At the University of Maryland Medical Center, Bennett continues recovering with a pig heart — a heart that had been acquired for transplant into a nonhuman primate as part of the school’s research. After doctors there learned that Bennett was out of options to treat his failing heart — having been rejected for a human heart transplant — they received emergency authorization from the FDA to conduct the porcine transplant in early January through its compassionate use provision for experimental treatments.
“I never imagined doing this on a person during my lifetime,” says Mohiuddin, who was on the transplant team. “When you hear that heartbeat — even in the baboon, it’s a great feeling, but nothing compares to seeing a heart beat in a human.”
The institutions plan to continue transplant experiments among animals and brain-dead humans to build more data to use in applications for clinical trials, possibly within two years. Among the major questions for those trials: Will the transplanted organs last for many years or just long enough for a human organ to become available?

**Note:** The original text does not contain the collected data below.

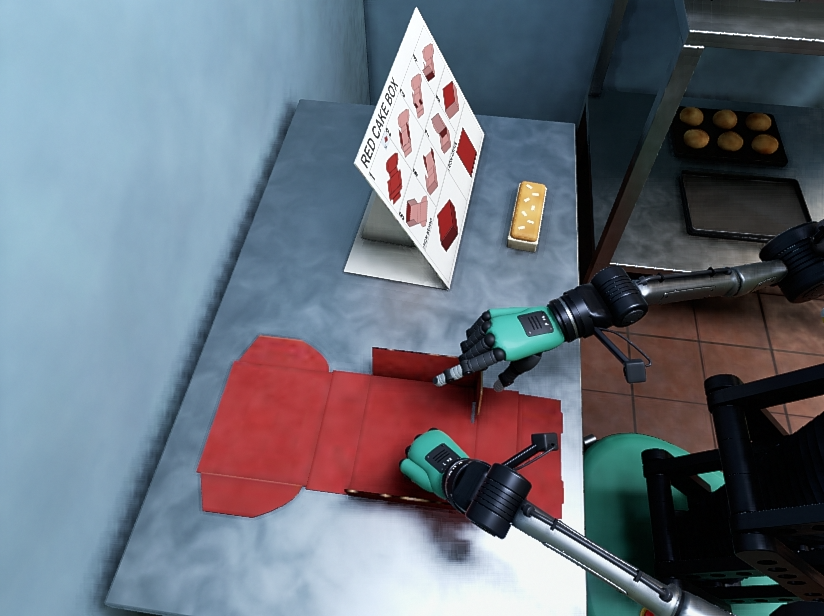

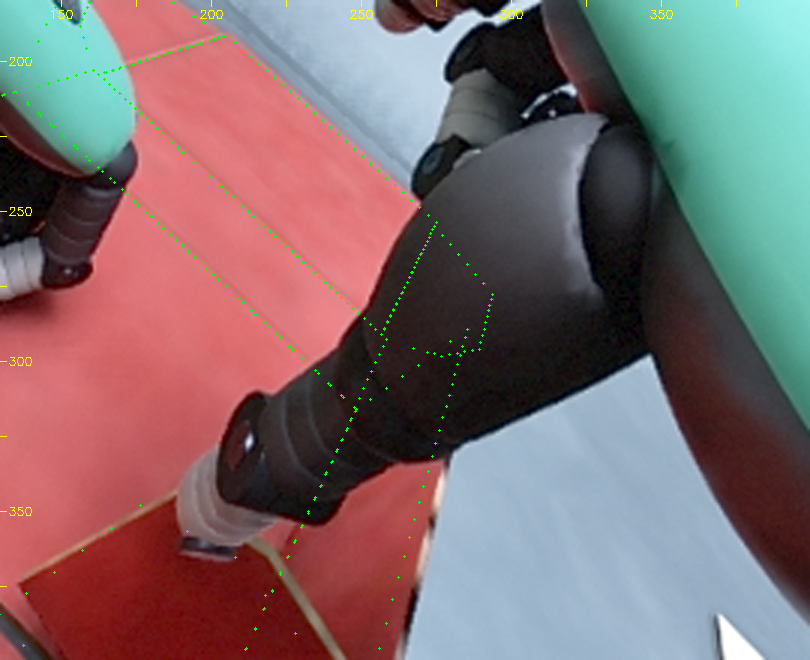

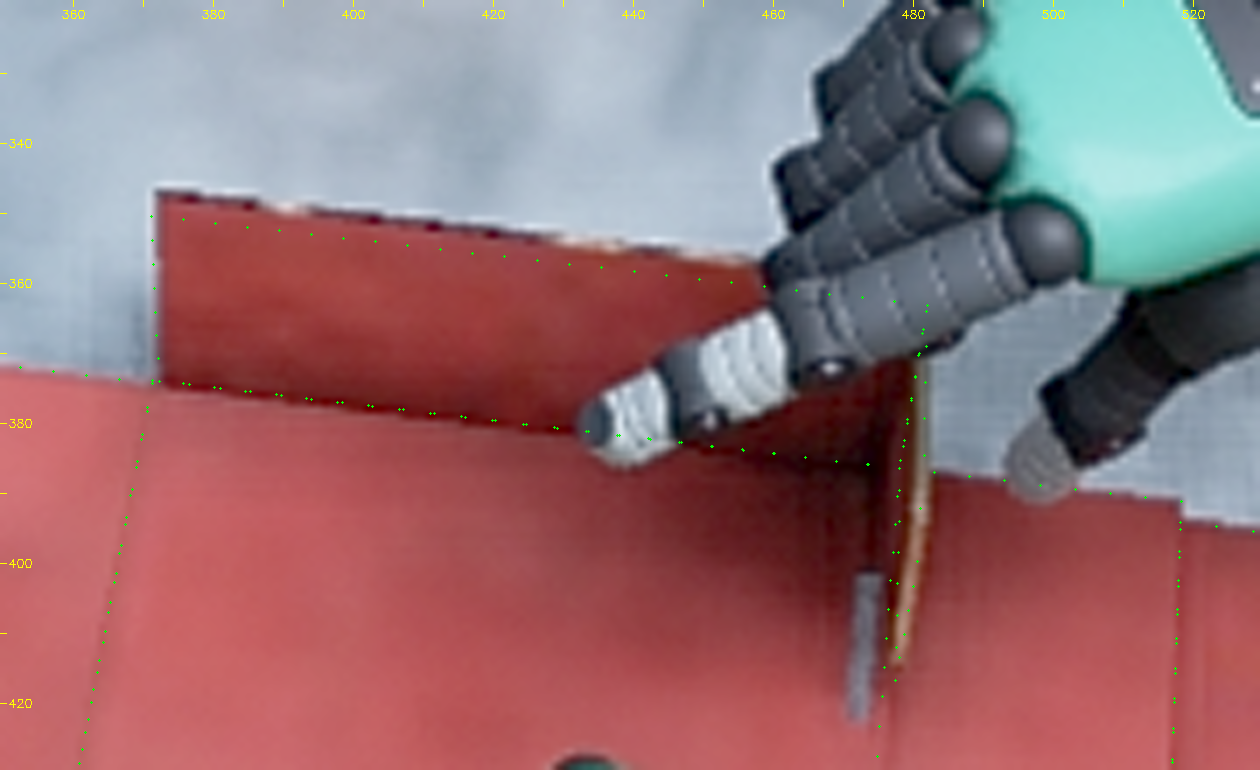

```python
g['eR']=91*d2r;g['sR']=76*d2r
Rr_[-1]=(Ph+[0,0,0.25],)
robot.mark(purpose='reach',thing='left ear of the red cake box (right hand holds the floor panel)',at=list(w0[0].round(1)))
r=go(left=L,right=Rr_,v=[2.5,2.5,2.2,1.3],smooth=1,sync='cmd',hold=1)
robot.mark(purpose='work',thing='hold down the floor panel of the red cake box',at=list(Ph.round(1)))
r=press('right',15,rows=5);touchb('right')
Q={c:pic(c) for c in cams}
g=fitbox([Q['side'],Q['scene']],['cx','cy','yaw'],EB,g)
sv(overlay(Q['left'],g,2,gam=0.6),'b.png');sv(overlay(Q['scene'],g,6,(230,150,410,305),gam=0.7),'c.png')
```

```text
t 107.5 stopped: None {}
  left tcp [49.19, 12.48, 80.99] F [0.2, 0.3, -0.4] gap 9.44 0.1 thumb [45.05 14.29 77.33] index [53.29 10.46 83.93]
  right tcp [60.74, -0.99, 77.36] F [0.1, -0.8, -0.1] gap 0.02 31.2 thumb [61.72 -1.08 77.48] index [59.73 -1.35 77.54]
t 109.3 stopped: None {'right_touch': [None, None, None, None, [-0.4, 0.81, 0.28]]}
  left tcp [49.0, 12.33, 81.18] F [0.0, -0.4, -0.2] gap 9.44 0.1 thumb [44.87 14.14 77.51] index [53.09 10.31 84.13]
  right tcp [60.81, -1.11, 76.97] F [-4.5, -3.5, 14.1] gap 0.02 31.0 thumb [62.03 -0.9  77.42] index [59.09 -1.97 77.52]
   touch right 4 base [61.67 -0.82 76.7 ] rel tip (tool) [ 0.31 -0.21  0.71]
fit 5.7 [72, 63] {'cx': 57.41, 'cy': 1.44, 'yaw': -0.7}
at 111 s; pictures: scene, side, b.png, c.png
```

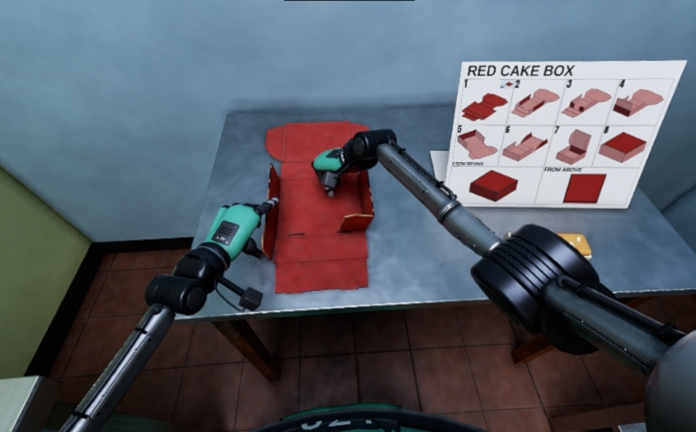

At Mass General, Cooper contends that there’s already enough evidence from animal-to-animal transplants to justify a small, phased trial of pig kidney transplants to humans. Transplants in brain-dead people don’t provide useful information, he says, because bodily functions after brain death deteriorate rapidly and make it impossible to assess the impact of transplanted organs. He believes that observations over just several days yield no new insights.
Locke, however, says that watching the kidneys spring to life in a person gave her a surge about new possibilities: “There was a pause right before removing the clamps: I looked up at my partners and we all had this silent understanding of the magnitude of the moment.
“When the clamps came off, there was this sense of absolute relief and yet pure joy. Wow, this is hope. We actually might be able to walk into clinic and have a cure for every single person I see.”